Washington’s 1795 Thanksgiving proclamation and Rembrandt school painting triumphed at Sarasota

SARASOTA, Fla. – A printing of George Washington’s 1795 Thanksgiving Day proclamation and a Rembrandt School oil sold way above their estimates at Sarasota Estate Auction. Both made five-figure sums as part of the two-day sale on January 20-21. Complete results are available at LiveAuctioneers.

Quite different from the national holiday at harvest time, Washington’s second Thanksgiving Proclamation proposed a day of celebration on February 19, 1795, after the end of the Whiskey Rebellion. The potential schism caused by a violent protest against the whiskey tax imposed in 1791 to pay down the war debt had been quashed without great bloodshed.
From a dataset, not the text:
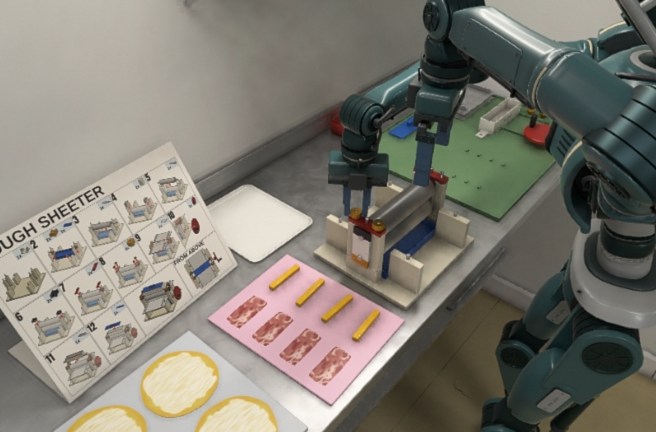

This proclamation was published in Gazette of the United States and Daily Evening Advertiser of Philadelphia and other newspapers on January 1, 1795, and it also was issued in several variations as a broadside by the short-lived Secretary of State Edmund Randolf, whose name appears to the very foot of the text.

This 14 by 12in copy, with some tearing to the folds, had been sent through the mail to Rev. Joseph Gosse of Sutton in Worcester County, Massachusetts, with remnants of a red candle wax seal still visible on the envelope. Estimated at $300-$600, it hammered for $37,000 ($47,360 with buyer’s premium).

Far more speculative was the lot that topped day two, a painting credited to the school of Rembrandt van Rijn. Although it is undeniably an image of the 17th-century master in his late 20s, it was not dated in the catalog. Sensing it was better than just a good 19th-century imitation, two bidders pushed it way past the $1,000-$2,000 estimate. It hammered for $49,000 ($62,720 with buyer’s premium). A clue to its provenance may be found in an old ‘Christie’s P’ stamp on the verso.